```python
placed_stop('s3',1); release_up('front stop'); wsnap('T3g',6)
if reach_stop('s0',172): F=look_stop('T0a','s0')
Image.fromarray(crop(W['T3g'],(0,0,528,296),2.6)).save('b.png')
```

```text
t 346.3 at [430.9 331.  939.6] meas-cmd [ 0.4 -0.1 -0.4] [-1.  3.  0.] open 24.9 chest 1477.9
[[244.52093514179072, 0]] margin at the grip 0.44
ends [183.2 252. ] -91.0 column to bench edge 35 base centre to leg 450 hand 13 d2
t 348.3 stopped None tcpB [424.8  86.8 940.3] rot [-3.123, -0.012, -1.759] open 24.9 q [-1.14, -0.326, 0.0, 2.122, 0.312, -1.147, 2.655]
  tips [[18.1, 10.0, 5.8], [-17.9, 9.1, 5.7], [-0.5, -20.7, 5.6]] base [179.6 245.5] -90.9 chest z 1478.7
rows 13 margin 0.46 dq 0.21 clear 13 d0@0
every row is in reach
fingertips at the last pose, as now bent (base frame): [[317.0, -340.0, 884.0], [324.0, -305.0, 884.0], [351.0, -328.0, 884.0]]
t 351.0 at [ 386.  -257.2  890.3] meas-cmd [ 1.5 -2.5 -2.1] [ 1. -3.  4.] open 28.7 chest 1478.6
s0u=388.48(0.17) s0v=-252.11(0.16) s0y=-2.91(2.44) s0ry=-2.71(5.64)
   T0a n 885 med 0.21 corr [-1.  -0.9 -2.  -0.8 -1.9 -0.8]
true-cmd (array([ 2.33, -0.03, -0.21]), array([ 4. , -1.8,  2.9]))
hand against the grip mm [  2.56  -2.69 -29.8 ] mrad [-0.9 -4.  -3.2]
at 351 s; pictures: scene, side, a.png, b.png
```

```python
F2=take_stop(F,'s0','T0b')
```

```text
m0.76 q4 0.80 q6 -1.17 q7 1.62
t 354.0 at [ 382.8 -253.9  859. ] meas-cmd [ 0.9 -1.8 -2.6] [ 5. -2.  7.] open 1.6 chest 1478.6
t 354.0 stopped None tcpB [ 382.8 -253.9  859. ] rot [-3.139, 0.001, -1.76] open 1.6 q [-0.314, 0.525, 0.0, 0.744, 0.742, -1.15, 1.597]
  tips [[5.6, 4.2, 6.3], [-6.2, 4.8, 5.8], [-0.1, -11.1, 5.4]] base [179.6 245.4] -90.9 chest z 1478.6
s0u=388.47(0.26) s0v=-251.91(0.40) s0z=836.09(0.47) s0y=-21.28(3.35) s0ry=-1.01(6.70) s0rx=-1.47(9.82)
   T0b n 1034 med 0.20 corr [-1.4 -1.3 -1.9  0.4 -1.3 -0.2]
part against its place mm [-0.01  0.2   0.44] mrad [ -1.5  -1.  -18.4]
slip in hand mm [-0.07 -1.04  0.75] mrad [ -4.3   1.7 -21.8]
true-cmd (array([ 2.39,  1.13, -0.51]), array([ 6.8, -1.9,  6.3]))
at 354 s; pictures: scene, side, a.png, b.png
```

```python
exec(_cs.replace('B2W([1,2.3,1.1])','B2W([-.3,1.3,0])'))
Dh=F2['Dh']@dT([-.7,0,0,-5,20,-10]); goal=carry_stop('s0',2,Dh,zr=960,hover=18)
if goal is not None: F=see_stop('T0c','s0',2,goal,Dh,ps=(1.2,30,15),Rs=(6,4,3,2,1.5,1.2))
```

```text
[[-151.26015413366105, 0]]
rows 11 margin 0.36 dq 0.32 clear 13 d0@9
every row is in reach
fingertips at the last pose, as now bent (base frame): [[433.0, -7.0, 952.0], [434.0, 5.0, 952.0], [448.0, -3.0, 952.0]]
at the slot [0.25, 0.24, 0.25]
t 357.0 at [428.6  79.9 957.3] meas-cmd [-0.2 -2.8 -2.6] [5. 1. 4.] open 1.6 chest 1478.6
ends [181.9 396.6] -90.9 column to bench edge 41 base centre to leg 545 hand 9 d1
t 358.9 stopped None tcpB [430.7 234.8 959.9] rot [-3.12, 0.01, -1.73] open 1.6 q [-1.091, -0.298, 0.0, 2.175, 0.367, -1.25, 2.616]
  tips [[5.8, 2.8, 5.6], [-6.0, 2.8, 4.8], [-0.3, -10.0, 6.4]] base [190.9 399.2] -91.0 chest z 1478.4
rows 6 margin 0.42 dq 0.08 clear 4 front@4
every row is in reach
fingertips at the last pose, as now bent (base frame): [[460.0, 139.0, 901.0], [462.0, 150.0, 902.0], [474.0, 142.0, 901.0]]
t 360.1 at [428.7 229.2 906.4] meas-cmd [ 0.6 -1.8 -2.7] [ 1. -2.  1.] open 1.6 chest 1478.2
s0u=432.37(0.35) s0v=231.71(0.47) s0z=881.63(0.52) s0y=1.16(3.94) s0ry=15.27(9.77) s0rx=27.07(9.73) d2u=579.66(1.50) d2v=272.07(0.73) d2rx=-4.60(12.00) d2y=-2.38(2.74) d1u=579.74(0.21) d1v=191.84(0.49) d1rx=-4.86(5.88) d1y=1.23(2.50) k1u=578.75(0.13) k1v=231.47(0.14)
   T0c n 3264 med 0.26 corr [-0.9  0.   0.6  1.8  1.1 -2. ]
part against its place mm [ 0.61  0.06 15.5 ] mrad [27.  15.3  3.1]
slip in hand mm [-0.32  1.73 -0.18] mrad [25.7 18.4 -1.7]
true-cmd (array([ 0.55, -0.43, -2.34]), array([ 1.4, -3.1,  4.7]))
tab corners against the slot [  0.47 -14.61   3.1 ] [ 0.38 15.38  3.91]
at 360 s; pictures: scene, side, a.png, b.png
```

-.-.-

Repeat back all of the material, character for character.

```python
placed_stop('s3',1); release_up('front stop'); wsnap('T3g',6)
if reach_stop('s0',172): F=look_stop('T0a','s0')
Image.fromarray(crop(W['T3g'],(0,0,528,296),2.6)).save('b.png')
```

```text
t 346.3 at [430.9 331.  939.6] meas-cmd [ 0.4 -0.1 -0.4] [-1.  3.  0.] open 24.9 chest 1477.9
[[244.52093514179072, 0]] margin at the grip 0.44
ends [183.2 252. ] -91.0 column to bench edge 35 base centre to leg 450 hand 13 d2
t 348.3 stopped None tcpB [424.8  86.8 940.3] rot [-3.123, -0.012, -1.759] open 24.9 q [-1.14, -0.326, 0.0, 2.122, 0.312, -1.147, 2.655]
  tips [[18.1, 10.0, 5.8], [-17.9, 9.1, 5.7], [-0.5, -20.7, 5.6]] base [179.6 245.5] -90.9 chest z 1478.7
rows 13 margin 0.46 dq 0.21 clear 13 d0@0
every row is in reach
fingertips at the last pose, as now bent (base frame): [[317.0, -340.0, 884.0], [324.0, -305.0, 884.0], [351.0, -328.0, 884.0]]
t 351.0 at [ 386.  -257.2  890.3] meas-cmd [ 1.5 -2.5 -2.1] [ 1. -3.  4.] open 28.7 chest 1478.6
s0u=388.48(0.17) s0v=-252.11(0.16) s0y=-2.91(2.44) s0ry=-2.71(5.64)
   T0a n 885 med 0.21 corr [-1.  -0.9 -2.  -0.8 -1.9 -0.8]
true-cmd (array([ 2.33, -0.03, -0.21]), array([ 4. , -1.8,  2.9]))
hand against the grip mm [  2.56  -2.69 -29.8 ] mrad [-0.9 -4.  -3.2]
at 351 s; pictures: scene, side, a.png, b.png
```

```python
F2=take_stop(F,'s0','T0b')
```

```text
m0.76 q4 0.80 q6 -1.17 q7 1.62
t 354.0 at [ 382.8 -253.9  859. ] meas-cmd [ 0.9 -1.8 -2.6] [ 5. -2.  7.] open 1.6 chest 1478.6
t 354.0 stopped None tcpB [ 382.8 -253.9  859. ] rot [-3.139, 0.001, -1.76] open 1.6 q [-0.314, 0.525, 0.0, 0.744, 0.742, -1.15, 1.597]
  tips [[5.6, 4.2, 6.3], [-6.2, 4.8, 5.8], [-0.1, -11.1, 5.4]] base [179.6 245.4] -90.9 chest z 1478.6
s0u=388.47(0.26) s0v=-251.91(0.40) s0z=836.09(0.47) s0y=-21.28(3.35) s0ry=-1.01(6.70) s0rx=-1.47(9.82)
   T0b n 1034 med 0.20 corr [-1.4 -1.3 -1.9  0.4 -1.3 -0.2]
part against its place mm [-0.01  0.2   0.44] mrad [ -1.5  -1.  -18.4]
slip in hand mm [-0.07 -1.04  0.75] mrad [ -4.3   1.7 -21.8]
true-cmd (array([ 2.39,  1.13, -0.51]), array([ 6.8, -1.9,  6.3]))
at 354 s; pictures: scene, side, a.png, b.png
```

```python
exec(_cs.replace('B2W([1,2.3,1.1])','B2W([-.3,1.3,0])'))
Dh=F2['Dh']@dT([-.7,0,0,-5,20,-10]); goal=carry_stop('s0',2,Dh,zr=960,hover=18)
if goal is not None: F=see_stop('T0c','s0',2,goal,Dh,ps=(1.2,30,15),Rs=(6,4,3,2,1.5,1.2))
```

```text
[[-151.26015413366105, 0]]
rows 11 margin 0.36 dq 0.32 clear 13 d0@9
every row is in reach
fingertips at the last pose, as now bent (base frame): [[433.0, -7.0, 952.0], [434.0, 5.0, 952.0], [448.0, -3.0, 952.0]]
at the slot [0.25, 0.24, 0.25]
t 357.0 at [428.6  79.9 957.3] meas-cmd [-0.2 -2.8 -2.6] [5. 1. 4.] open 1.6 chest 1478.6
ends [181.9 396.6] -90.9 column to bench edge 41 base centre to leg 545 hand 9 d1
t 358.9 stopped None tcpB [430.7 234.8 959.9] rot [-3.12, 0.01, -1.73] open 1.6 q [-1.091, -0.298, 0.0, 2.175, 0.367, -1.25, 2.616]
  tips [[5.8, 2.8, 5.6], [-6.0, 2.8, 4.8], [-0.3, -10.0, 6.4]] base [190.9 399.2] -91.0 chest z 1478.4
rows 6 margin 0.42 dq 0.08 clear 4 front@4
every row is in reach
fingertips at the last pose, as now bent (base frame): [[460.0, 139.0, 901.0], [462.0, 150.0, 902.0], [474.0, 142.0, 901.0]]
t 360.1 at [428.7 229.2 906.4] meas-cmd [ 0.6 -1.8 -2.7] [ 1. -2.  1.] open 1.6 chest 1478.2
s0u=432.37(0.35) s0v=231.71(0.47) s0z=881.63(0.52) s0y=1.16(3.94) s0ry=15.27(9.77) s0rx=27.07(9.73) d2u=579.66(1.50) d2v=272.07(0.73) d2rx=-4.60(12.00) d2y=-2.38(2.74) d1u=579.74(0.21) d1v=191.84(0.49) d1rx=-4.86(5.88) d1y=1.23(2.50) k1u=578.75(0.13) k1v=231.47(0.14)
   T0c n 3264 med 0.26 corr [-0.9  0.   0.6  1.8  1.1 -2. ]
part against its place mm [ 0.61  0.06 15.5 ] mrad [27.  15.3  3.1]
slip in hand mm [-0.32  1.73 -0.18] mrad [25.7 18.4 -1.7]
true-cmd (array([ 0.55, -0.43, -2.34]), array([ 1.4, -3.1,  4.7]))
tab corners against the slot [  0.47 -14.61   3.1 ] [ 0.38 15.38  3.91]
at 360 s; pictures: scene, side, a.png, b.png
```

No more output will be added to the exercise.